Do not judge us harshly, reader: we knew we would not be away long;
we were doing a friend a good turn; and a choice of a couple of unoccupied
bays remained at the disposal of any parent and baby who should happen
this way. ‘As I have never seen a baby at Canary Wharf,’ I remarked
to Tom, ‘it would be unlucky if two turned up at once at 11 o’clock
on a Monday morning.’
We traipsed off to become lost in the bewildering system of lifts
and tunnels beneath the differently named blocks of shops and offices
which towered above us, trying to remember features of the landscape
(a shop selling cards and pink cardboard hearts; a mid-precinct coffee
area where sad, smart people sit alone eating sandwiches) in case
we should ever try to retrace our steps. At last we found John Lewis,
which is above Waitrose. Surprisingly the shop assistant agreed to
release to us our friend’s lighting fittings, and then we became lost
again, searching for the John Lewis collection and loading bay. Finally,
bearing cardboard boxes, we found the Red Floor again, and there was
the Mini.
But what was this? On the windscreen a big white notice. ‘You read
it, Dad,’ said Tom, then (loudly) ‘I can’t read yet because I’m a
baby.’ I read out loud:
PARKING WARNING NOTICE
In order to accommodate the parking requirements of all users of the
car park, Canary Wharf Management have provided ‘Parent & Baby’ bays
specifically for the use of parents with young children shopping in
the retail area. We have recorded your registration number and will
continue to monitor these bays.... Please call the Car Park Office
(0207 418 2752) if you wish to discuss the foregoing....
There was nobody in sight. Tom and I looked at each other in horror.
We had been observed — perhaps were even now being observed — but
by whom? ‘Maybe an attendant came round while we were shopping,’ I
said. ‘Don’t be silly,’ said Tom. ‘How would he have known a parent
and baby had not parked this car and departed? You don’t have to have
a baby-seat or one of those “baby on board” stickers to carry a baby,
you know, it’s not compulsory.
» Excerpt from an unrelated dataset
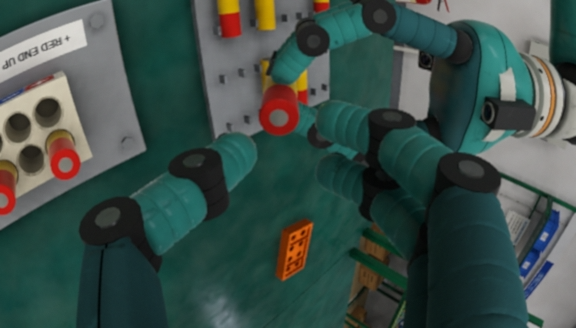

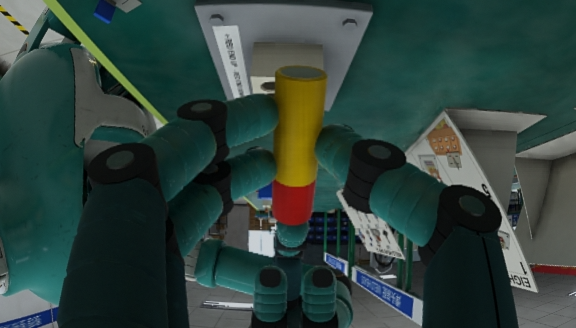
Obviously we have been continuously
monitored by a hidden CCTV camera. Someone in a control room somewhere
saw us get out and realised neither of us was a baby.’
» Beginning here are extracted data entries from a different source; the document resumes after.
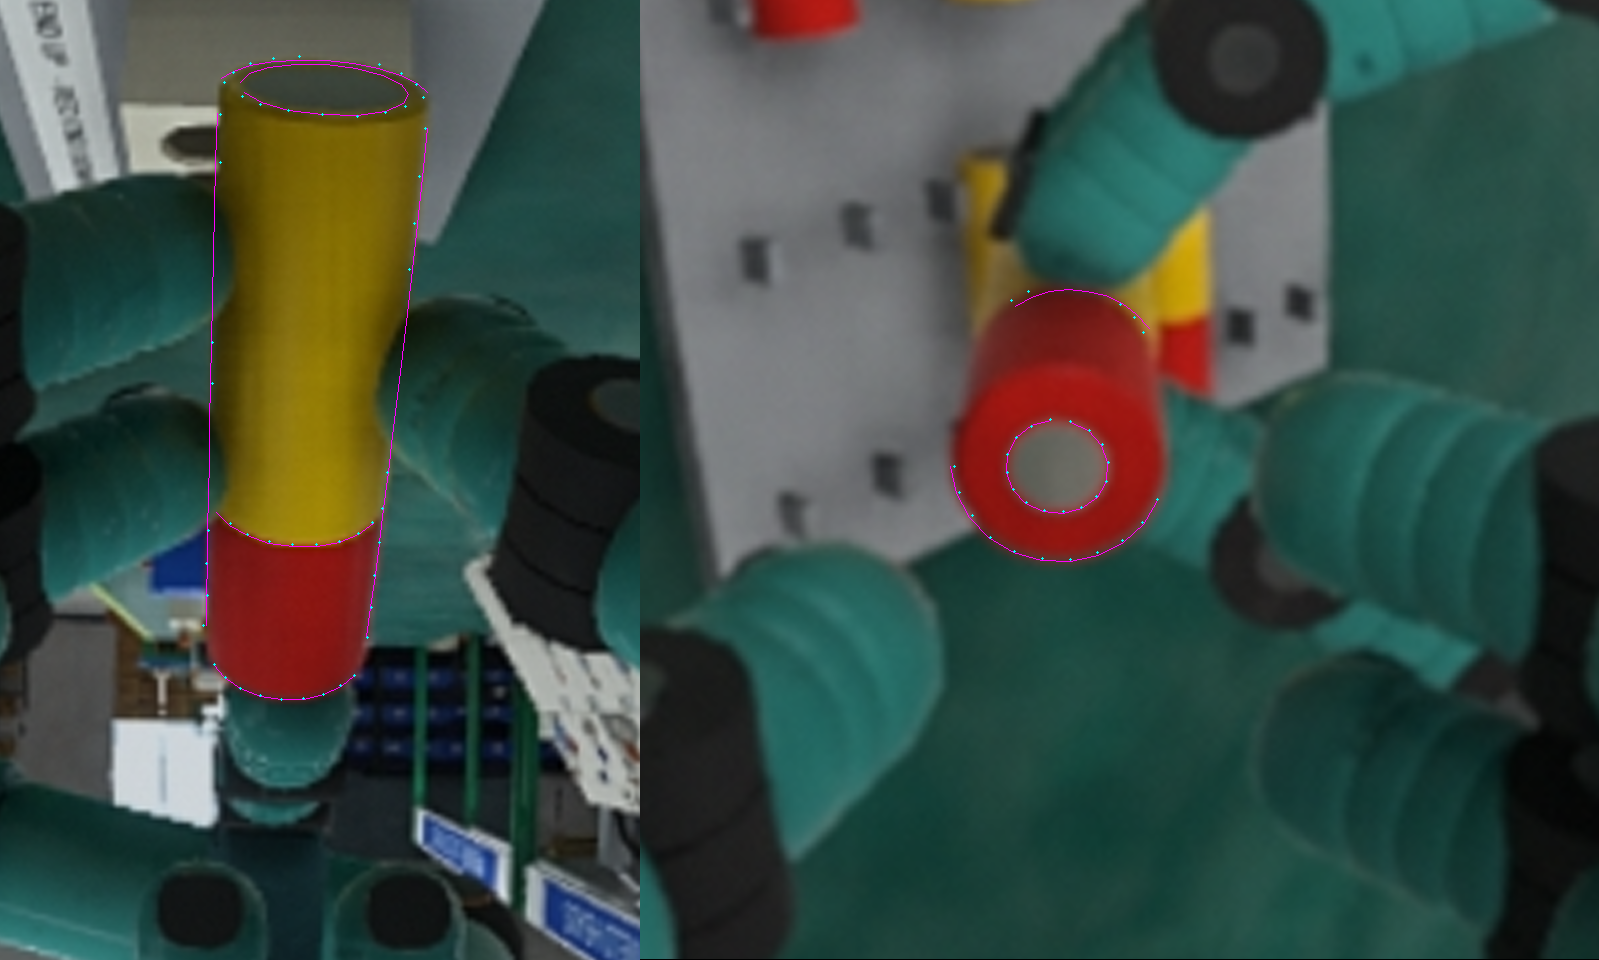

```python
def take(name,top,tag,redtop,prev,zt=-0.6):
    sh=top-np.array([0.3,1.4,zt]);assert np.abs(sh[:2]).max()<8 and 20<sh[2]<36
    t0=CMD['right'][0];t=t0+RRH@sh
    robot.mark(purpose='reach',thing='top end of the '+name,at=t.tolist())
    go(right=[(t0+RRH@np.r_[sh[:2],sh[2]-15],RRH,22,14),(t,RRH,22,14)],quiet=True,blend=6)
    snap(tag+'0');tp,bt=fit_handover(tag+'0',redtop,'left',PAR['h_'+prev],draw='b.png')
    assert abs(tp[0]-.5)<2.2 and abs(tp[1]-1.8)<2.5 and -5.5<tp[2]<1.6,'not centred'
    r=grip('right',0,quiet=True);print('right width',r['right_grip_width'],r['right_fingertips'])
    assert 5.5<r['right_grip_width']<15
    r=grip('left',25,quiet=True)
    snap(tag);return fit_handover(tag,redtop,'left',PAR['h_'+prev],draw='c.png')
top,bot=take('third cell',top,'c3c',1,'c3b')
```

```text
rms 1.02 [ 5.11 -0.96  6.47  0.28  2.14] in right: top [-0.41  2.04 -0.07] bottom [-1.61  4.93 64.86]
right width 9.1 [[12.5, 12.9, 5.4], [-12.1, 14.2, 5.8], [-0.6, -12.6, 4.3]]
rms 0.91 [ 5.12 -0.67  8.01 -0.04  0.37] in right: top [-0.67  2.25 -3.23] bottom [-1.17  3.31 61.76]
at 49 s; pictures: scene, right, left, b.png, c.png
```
‘But from this day forward this car will for ever be under a cloud,’
I said. ‘Its owner’s name may appear on a register of Abusers of the
Parent & Baby regulations. This could seriously prejudice him in some
future legal action. His character is stained.’
We discussed what, if any, action to take. Tom suggested returning
to the shops and buying a big doll, swaddling it comprehensively and
carrying it tenderly back to the car with its face buried in his chest
— then telephoning the special number to get the Mini taken off the
list.
‘Or,’ I said, ‘we could say we did arrive without a baby, and not
unreasonably, because we came to Canary Wharf to take delivery of
a baby; but now we’ve learnt that the baby is not ready for collection.’
‘Collection from where?’
‘One of those new crèches Gordon Brown is promising to fund.’
‘They’ll ask you where this crèche is located, and check you have
a baby there.’
‘Let’s just get the hell out of here. Do you think they’re watching
us? Listening to us?’
Both of us felt suddenly cowed by the imagined presence of a seeing
eye and perhaps a hearing ear concealed somewhere near us. Guilt was
written across our faces as we ducked into the Mini and drove off,
baby-less. At the pay-barrier we became convinced we were about to
be apprehended, and sat there grinning foolishly as the unsmiling
attendant took our John Lewis parking token. But whatever he knew,
he said nothing. The sense of relief as the boom was raised and we
drove through towards the daylight was palpable. ‘Slow down,’ said
Tom. ‘Don’t get flashed by one of those speed cameras they have everywhere
now.’
As we walked through the door into my flat and locked it behind us,
I felt the sense of surveillance lifting which Orwell’s Winston Smith
must have known when at last he knew Big Brother wasn’t watching.
Reader, the day is coming when we shall all have to proceed on the
working assumption that, at all times and in all public places, we
are being watched. Already I know that in subterranean parts of Canary
Wharf I am a marked man.
Matthew Parris is a political columnist of the Times.